Falar a respeito da vida, não é assunto dos mais fáceis. Talvez eu tenha de render-me à Clarice Lispector que afirmava: “Não se preocupe em entender, viver ultrapassa qualquer entendimento”. Oscar Wilde ajuda-nos do ponto de vista conceitual quando disse que “viver é a coisa mais rara do mundo. A maioria das pessoas apenas existe”.
Santo Agostinho, importante teólogo e filósofo do século IV d.C., trabalhava com a hipótese de haver uma hierarquia na natureza. Uma pedra, dizia ele, apenas existe. Um animal e uma planta além de existirem, possuem vida. O Ser humano, além de existir e de viver, possui a singularidade do pensamento. O pensamento é o que nos fornece a consciência de que existimos e de que vivemos. Através do pensamento, temos ciência que não basta existir como uma pedra ou simplesmente viver como uma planta. O pensamento projeta-nos ao bem-viver, a uma vida com propósito, sentido e valor. E nisso consiste a nossa riqueza: o pensamento leva-nos além do que somos, além de nossas limitações. Leva-nos, segundo Agostinho, a Deus. Há um propósito no existir e no viver.

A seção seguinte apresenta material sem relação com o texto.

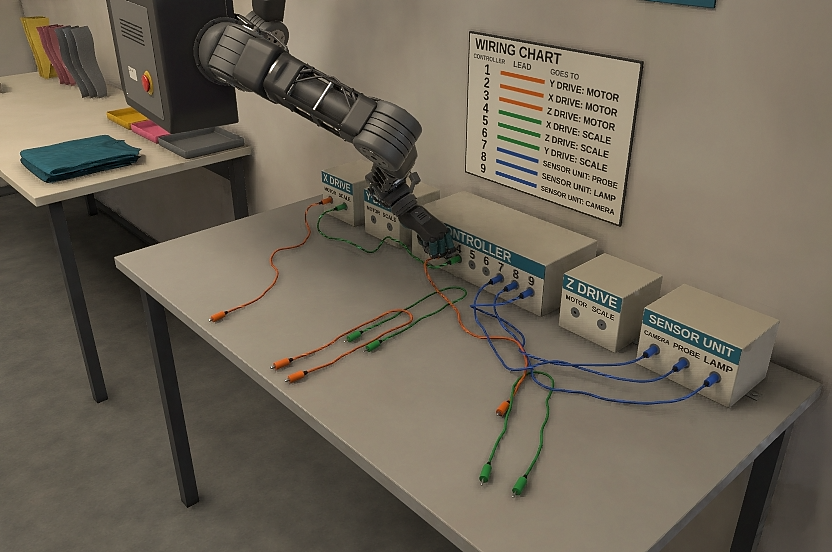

Para um alpinista, as montanhas não existem apenas para alcançar o topo, mas para curtir a adrenalina da conquista e, sobretudo, para aprender o valor da escalada. Da mesma forma que um chef confere sabor a um prato, também nós, cada qual a seu modo, somos convidados a temperar nossas existências, dando sabor à vida. A questão, no entanto, é que não há receitas e tampouco ingredientes predefinidos a azeitar o sabor que desejamos imprimir às nossas biografias.

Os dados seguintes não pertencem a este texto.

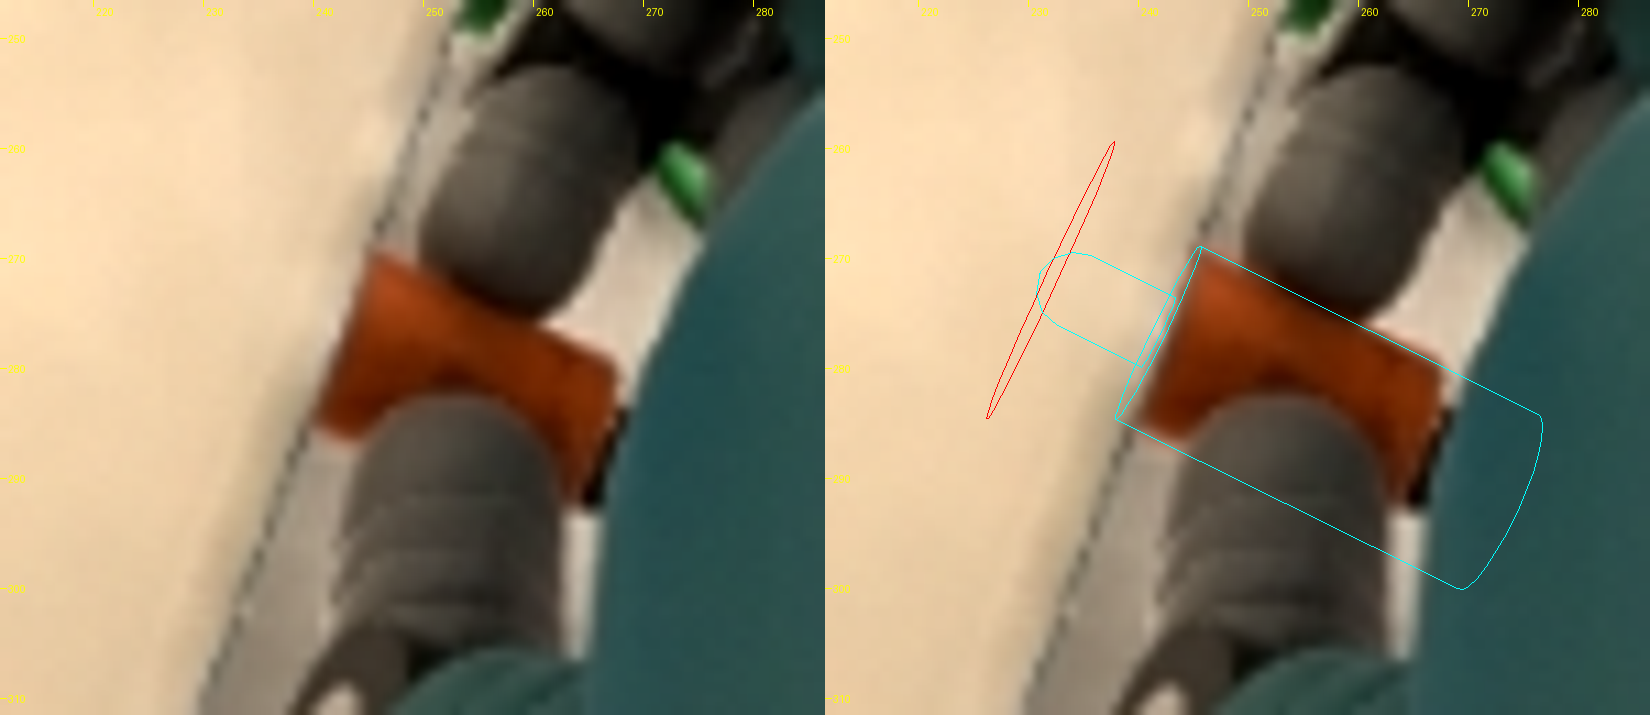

Faz certo tempo que eu espalhei no chão de casa uma porção de peças de lego e fiquei observando a forma curiosa com que minha filha, na época, com pouco mais de um ano, olhava para cada pecinha colorida. De imediato, ela começou a tocá-las e prontamente percebeu que as minúsculas peças podiam ajustar-se mutuamente. Então eu comecei a encaixá-las, uma a uma, até formar uma figura que a deixou ainda mais surpresa. O contentamento expresso em seu sorriso aberto, dócil e ingênuo, demonstrava encantamento.
A vida, a cada novo amanhecer, revela um encantamento indescritível. Cercada de experiências e de ensinamentos, de alegrias e sofrimentos, esperanças e desânimos, amigos e momentos de reclusão, a vida é semelhante a um lego. Várias são as ocasiões que, ao deparar-se com fatos e acontecimentos corriqueiros do dia-a-dia, parece que estamos diante de uma peça que tende a se encaixar com outra. Fica a impressão de que os fatos e as experiências grafados em nossas histórias pessoais concorrem para arquitetar o sentido mais amplo e completo de nossas existências.
A minha filha tão rápida se encantou com a figura, também a desmontou e chateou-se por não conseguir restituir o sentido que eu, pai, lhe havia conferido. Ela chorou e veio ao meu encontro murmurando com suas palavrinhas embargadas de lágrimas: “Papai faz.... papai faz....”. Ela sabia que eu era capaz de restituir o sentido da imagem que havia tocado seus sentimentos e cativado seus olhinhos brilhantes.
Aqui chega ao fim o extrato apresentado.